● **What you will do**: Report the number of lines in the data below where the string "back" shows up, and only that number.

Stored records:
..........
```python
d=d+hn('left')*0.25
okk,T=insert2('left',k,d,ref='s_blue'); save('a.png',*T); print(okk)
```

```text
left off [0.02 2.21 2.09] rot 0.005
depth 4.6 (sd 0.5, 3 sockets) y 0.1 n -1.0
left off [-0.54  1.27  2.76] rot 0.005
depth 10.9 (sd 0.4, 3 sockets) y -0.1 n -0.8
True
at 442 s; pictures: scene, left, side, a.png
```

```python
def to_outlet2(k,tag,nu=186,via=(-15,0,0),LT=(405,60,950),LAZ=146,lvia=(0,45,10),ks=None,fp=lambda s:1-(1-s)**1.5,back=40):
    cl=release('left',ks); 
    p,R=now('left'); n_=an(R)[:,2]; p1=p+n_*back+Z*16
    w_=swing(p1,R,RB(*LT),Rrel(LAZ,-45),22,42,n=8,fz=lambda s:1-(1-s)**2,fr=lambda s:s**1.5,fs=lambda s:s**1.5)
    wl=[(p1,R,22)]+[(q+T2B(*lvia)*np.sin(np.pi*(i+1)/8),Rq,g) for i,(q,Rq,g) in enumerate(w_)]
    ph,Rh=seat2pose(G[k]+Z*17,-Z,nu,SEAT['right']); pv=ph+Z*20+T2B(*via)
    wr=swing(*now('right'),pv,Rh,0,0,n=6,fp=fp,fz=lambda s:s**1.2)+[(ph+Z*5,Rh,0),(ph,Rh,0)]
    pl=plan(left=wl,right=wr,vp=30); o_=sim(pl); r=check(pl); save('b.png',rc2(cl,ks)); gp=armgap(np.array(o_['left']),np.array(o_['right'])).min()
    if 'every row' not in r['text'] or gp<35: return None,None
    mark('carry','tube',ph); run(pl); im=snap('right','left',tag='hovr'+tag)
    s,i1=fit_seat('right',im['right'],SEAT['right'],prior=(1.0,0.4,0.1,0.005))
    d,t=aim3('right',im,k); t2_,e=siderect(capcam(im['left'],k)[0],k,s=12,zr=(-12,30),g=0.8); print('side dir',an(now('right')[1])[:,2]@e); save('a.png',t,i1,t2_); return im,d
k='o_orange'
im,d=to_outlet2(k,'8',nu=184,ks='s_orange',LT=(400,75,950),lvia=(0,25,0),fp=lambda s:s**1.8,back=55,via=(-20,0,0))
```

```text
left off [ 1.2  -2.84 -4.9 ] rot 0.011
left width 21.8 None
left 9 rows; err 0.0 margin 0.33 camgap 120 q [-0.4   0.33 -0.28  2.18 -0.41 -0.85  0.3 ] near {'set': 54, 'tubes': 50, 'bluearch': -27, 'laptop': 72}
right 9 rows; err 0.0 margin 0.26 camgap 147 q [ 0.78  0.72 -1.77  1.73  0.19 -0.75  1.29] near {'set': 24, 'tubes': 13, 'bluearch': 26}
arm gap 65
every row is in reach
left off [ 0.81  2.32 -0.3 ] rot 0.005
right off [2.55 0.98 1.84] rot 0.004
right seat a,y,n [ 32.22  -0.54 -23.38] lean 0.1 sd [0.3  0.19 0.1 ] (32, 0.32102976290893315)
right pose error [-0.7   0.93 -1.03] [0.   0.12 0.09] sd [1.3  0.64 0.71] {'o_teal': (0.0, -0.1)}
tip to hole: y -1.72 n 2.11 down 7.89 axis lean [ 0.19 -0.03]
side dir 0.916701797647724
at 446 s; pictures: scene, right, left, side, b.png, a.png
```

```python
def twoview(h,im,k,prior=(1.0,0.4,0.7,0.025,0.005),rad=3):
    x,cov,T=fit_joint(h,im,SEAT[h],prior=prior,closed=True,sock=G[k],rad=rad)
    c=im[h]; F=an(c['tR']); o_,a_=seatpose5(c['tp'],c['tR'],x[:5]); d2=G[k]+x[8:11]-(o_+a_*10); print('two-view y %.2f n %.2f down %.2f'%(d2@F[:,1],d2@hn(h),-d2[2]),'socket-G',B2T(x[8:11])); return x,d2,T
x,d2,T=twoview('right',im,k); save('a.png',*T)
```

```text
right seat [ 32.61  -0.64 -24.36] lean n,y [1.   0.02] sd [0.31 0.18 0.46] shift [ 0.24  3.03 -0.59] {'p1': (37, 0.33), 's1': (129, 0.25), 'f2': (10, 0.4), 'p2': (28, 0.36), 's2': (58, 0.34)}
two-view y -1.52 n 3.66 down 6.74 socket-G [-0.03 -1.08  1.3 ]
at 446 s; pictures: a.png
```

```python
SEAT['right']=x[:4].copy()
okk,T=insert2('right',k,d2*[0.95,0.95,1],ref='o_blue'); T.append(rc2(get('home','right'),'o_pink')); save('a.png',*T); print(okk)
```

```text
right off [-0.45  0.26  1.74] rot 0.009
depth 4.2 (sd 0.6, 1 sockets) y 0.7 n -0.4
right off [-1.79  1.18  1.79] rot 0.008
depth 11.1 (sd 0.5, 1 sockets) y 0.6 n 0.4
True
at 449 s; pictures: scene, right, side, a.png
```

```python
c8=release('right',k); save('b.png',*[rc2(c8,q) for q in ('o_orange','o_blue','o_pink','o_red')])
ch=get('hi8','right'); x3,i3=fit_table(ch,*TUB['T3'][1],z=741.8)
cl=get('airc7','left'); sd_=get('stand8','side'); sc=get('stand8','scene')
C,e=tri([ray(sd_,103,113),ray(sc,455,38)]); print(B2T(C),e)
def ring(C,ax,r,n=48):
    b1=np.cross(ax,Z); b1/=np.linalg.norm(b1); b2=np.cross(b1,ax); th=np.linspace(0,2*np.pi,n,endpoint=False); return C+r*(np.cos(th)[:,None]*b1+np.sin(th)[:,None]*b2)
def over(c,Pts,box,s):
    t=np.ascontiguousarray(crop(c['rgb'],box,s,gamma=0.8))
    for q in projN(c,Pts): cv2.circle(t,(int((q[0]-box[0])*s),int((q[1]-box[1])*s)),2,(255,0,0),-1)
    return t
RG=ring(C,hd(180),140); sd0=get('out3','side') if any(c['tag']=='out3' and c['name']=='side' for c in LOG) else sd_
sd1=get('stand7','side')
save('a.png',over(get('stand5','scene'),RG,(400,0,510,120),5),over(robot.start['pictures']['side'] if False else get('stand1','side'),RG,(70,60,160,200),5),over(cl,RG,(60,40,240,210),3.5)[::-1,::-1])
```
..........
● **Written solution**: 3